Frank Wells arrested

Around 8:50 PM, Officer Henry Eppler of the 48th Precinct arrested Frank Wells, a twenty-six-year-old Black man, for allegedly "hurling an automobile hub through a cafeteria window on 125th Street," according to a story in the New York Herald Tribune. Eppler was stationed in front of 207 West 125th Street, he testified in a public hearing of the MCCH; that was the address of the Willow Cafeteria, which appeared in several newspaper lists of damaged businesses. Eppler had arrived on Emergency Truck #5 about 7:15 PM and initially was stationed on 124th Street between 7th and 8th Avenues, at the rear of Kress' store. By that time, the crowds that broke the store's rear windows were gone and he testified that the street was quiet, so the truck drove on to West 125th Street. At that time, police were establishing a cordon around Kress' store; around the time Eppler arrested Wells, a crowd reportedly broke through that cordon on to this block of 125th Street. Wells lived near 125th Street at 155 West 123rd Street, near the corner of 7th Avenue, so could have been drawn to the noise and crowds around Kress' store early in the disorder, when store windows on 125th Street were broken.



A New York Herald Tribune story reported Wells was "locked up at West 123rd Street station," the charge against him "to depend on value of the window." That determination was necessary as malicious mischief, the offense involving damage to property that was the charge most often made against those alleged to have broken windows, was a felony if the damage was more than $25. Only the Daily News list of those arrested reported that charge against Wells. The charge was inciting a riot in the list published in the Atlanta World, Afro-Americanand Norfolk Journal and Guide, assault in the list published in the New York Evening Journal, and disorderly conduct in the list published in the New York American. Wells did not appear in the 28th Precinct police blotter, perhaps because of how early in the disorder he was arrested. On March 20, when Wells appeared in the Harlem Magistrates Court, one of the last arraigned after being one of the first arrested, the charge recorded in the docket book was disorderly conduct. He appears to have been one of a small number of those arrested to be represented by a lawyer: "Ed Kuntz, 100 5th Ave." was the attorney recorded in the docket book. Edward Kuntz, a lawyer with the International Labor Defense, also represented Daniel Miller, Sam Jamison, Murray Samuels, and Claudio Viabolo, the men arrested for picketing in front of Kress' store immediately before the disorder began, in the Court of Special Sessions, and questioned witnesses in hearings of the MCCH commission. That representation indicated that Wells was associated with the Communist Party. So too did the involvement of another ILD lawyer, Isidore Englander, who once he heard he had been arrested, sought him out at the Magistrates court.

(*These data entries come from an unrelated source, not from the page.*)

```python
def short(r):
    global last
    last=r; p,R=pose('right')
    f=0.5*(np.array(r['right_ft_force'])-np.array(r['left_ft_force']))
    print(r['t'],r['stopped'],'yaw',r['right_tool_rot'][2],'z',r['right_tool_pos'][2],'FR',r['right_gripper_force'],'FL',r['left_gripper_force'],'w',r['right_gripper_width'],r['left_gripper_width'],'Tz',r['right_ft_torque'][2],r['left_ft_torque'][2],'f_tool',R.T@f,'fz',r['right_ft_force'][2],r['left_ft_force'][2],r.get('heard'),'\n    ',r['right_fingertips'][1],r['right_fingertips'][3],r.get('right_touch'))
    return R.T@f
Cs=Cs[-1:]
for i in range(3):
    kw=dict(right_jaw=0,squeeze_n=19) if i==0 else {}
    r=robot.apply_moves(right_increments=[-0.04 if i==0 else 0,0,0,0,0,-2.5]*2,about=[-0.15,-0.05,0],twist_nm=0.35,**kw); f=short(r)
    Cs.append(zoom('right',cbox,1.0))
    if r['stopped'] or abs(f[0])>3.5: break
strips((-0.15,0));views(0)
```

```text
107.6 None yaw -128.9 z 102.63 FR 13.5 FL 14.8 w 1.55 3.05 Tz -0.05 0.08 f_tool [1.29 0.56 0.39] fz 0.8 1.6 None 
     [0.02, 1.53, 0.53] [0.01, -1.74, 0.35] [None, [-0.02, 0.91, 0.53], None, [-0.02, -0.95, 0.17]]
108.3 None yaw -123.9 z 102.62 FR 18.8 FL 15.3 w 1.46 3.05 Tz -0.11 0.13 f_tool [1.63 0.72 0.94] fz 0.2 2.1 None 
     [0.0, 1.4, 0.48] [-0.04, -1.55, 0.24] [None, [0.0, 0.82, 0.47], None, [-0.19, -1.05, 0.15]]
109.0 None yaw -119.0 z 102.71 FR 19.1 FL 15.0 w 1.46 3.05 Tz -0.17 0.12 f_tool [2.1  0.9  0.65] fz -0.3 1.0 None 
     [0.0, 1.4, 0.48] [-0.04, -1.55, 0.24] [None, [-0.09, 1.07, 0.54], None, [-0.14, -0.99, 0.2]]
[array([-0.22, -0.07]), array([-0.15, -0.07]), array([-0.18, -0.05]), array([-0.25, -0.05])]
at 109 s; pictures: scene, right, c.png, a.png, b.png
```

The ILD lawyers representing Wells alleged that he had been beaten by police during his arrest. He appeared in a list of possible witnesses that the Communist Party gave to Arthur Garfield Hays of the MCCH, with the annotation "police brutality." According to a summary in a list of "Cases of Police Brutality, Discrimination and Mistreatment of Negroes in Harlem" later supplied to the MCCH by lawyers affiliated with the Communist Party, he was "attacked by police and brutally beaten" while walking down 125th Street, again at the police station, and a third time in the police line-up on the morning of March 20. When Englander found Wells at the Harlem Magistrates Court, "his head was bandaged, his shirt was red with blood, he could not stand on his feet," he testified in a public hearing of the MCCH. At an earlier hearing, Kuntz had tried to ask Patrolman Eppler about the claim that police had beaten Wells "on the streets," but had been prevented by the district attorney's instruction that police officers testifying in the hearings could not reveal any evidence they would give in a pending case.

Investigating the case against Wells took an unusually long time. He returned to court on March 26, at which time his bail was set at $500. A note on the docket book appears to indicate that someone put up that bail, likely a Communist Party organization. Wells returned to court a further five times, according to the docket book, on April 9, 12, 17, 18, and finally on April 20, when he was convicted and sentenced to thirty days in the Workhouse.